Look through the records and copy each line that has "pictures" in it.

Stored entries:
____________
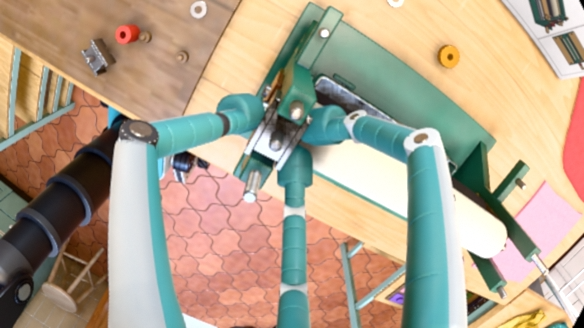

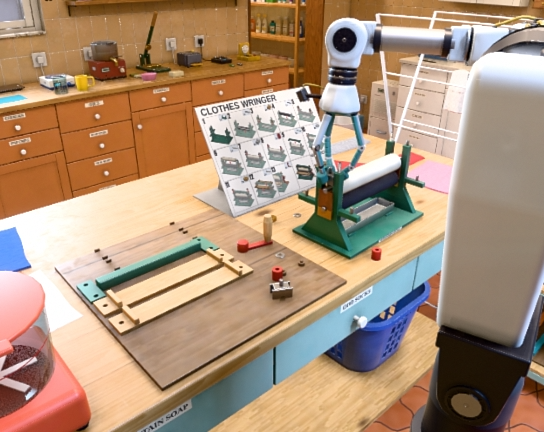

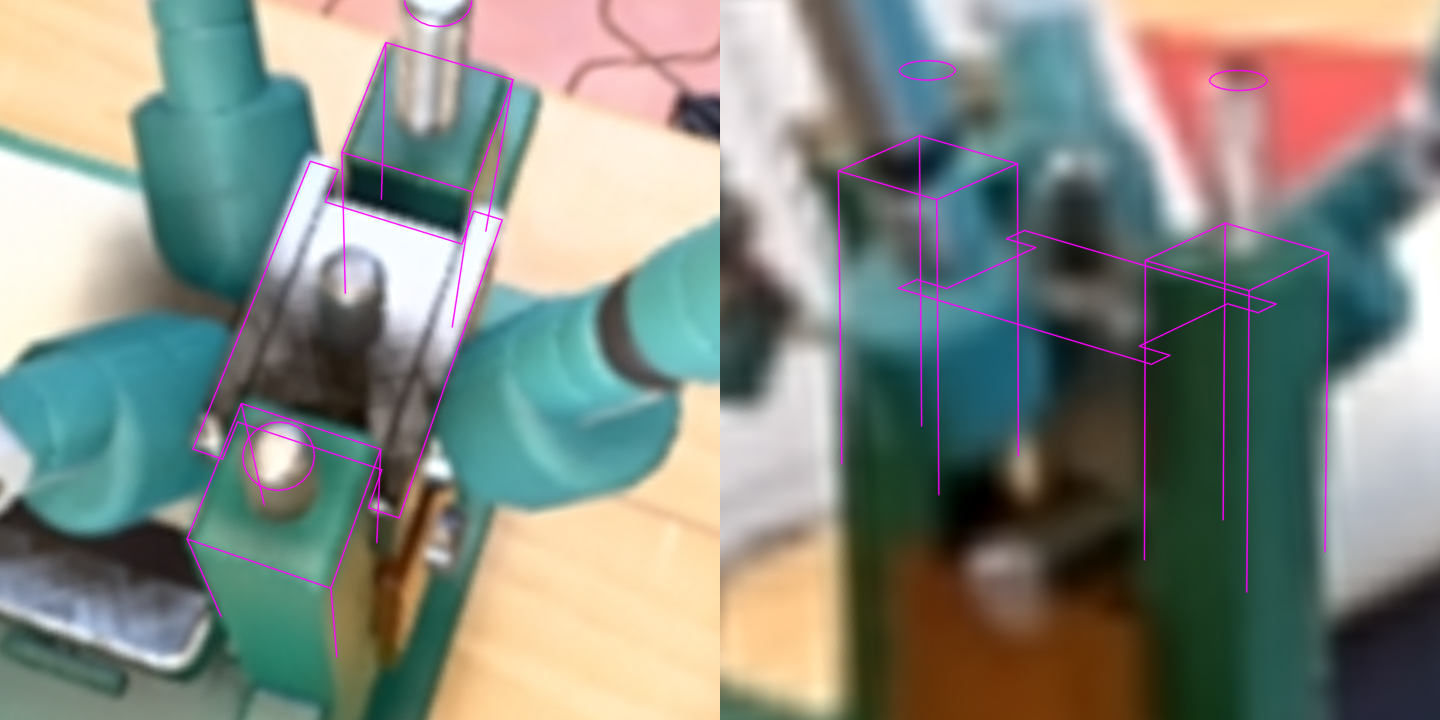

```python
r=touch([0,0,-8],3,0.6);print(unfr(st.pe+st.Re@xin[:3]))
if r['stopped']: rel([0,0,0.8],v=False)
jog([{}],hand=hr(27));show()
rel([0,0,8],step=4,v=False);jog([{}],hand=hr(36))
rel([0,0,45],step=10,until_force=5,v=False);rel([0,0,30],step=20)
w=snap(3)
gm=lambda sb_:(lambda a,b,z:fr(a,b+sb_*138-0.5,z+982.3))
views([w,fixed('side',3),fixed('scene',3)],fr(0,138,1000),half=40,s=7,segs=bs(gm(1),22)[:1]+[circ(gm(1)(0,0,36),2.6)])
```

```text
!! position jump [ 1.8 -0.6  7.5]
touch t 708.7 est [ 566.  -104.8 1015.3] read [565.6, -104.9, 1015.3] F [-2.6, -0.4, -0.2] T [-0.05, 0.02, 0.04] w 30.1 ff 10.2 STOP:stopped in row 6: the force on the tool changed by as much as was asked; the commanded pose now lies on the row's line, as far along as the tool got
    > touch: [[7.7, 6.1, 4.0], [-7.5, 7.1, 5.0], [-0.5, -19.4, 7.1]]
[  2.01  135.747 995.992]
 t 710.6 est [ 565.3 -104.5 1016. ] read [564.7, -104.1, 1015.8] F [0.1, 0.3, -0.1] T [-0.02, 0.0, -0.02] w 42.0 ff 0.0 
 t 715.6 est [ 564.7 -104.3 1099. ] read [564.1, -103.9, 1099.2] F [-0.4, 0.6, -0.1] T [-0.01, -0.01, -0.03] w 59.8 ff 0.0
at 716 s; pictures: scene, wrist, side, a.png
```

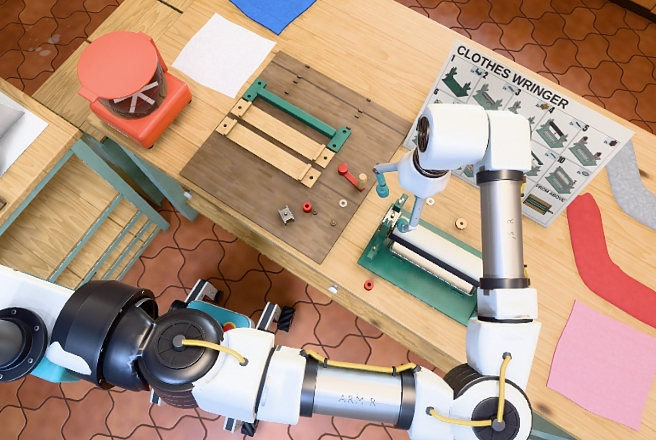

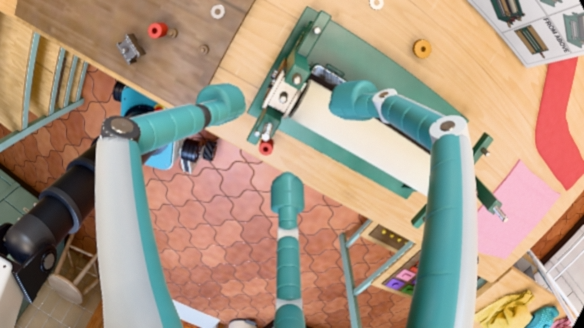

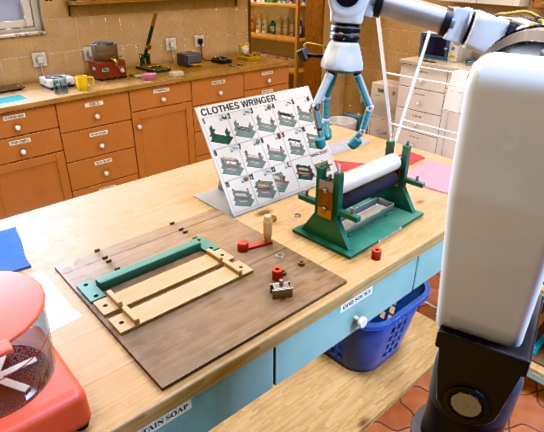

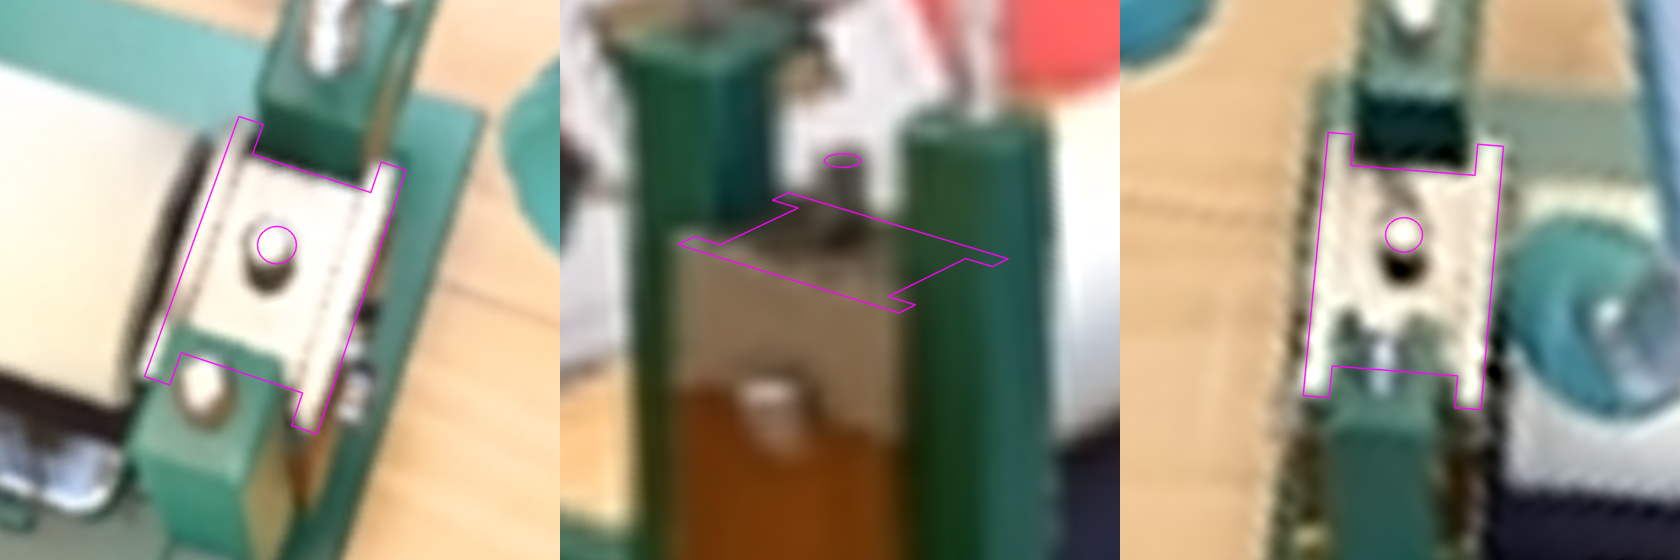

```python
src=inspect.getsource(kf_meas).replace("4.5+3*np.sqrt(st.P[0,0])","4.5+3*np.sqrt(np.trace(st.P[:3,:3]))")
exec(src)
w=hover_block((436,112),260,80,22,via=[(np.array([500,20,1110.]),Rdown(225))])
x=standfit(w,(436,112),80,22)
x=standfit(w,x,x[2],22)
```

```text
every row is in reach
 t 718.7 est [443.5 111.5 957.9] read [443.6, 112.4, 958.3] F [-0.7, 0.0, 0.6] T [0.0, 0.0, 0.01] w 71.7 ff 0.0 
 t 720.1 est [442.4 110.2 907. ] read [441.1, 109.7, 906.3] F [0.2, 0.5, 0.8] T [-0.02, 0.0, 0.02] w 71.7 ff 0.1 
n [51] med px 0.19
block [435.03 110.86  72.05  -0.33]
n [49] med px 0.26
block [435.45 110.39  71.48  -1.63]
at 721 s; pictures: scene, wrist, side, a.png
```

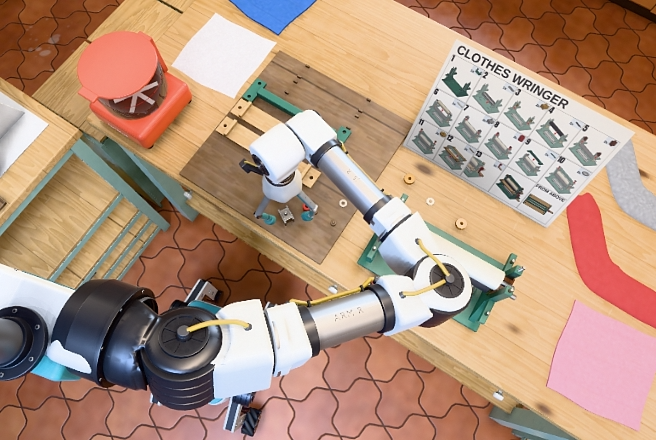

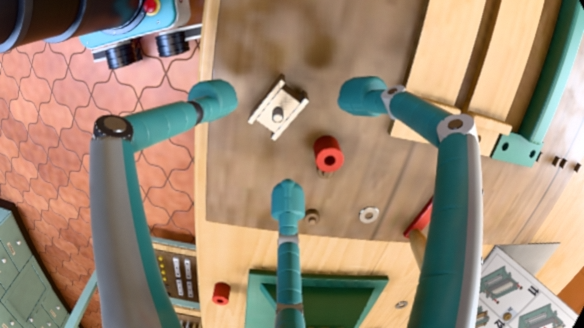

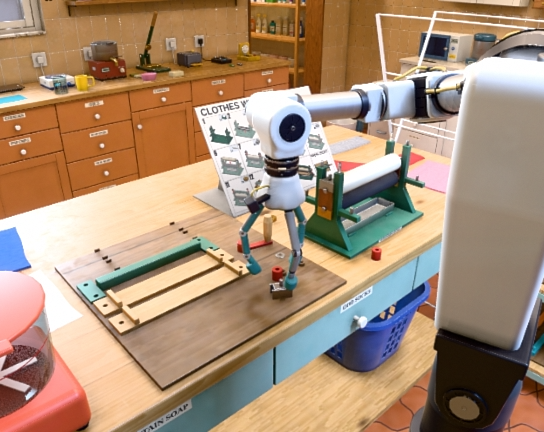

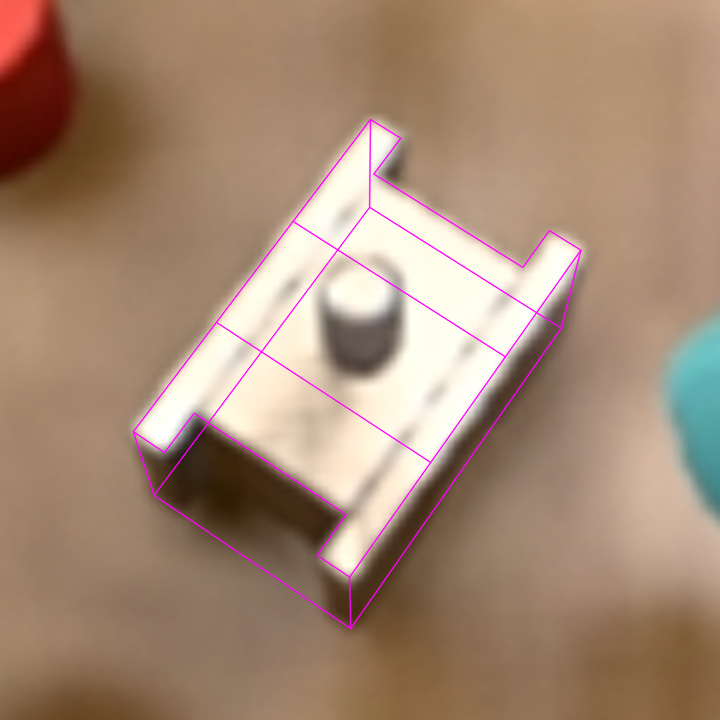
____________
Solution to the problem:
at 716 s; pictures: scene, wrist, side, a.png
at 721 s; pictures: scene, wrist, side, a.png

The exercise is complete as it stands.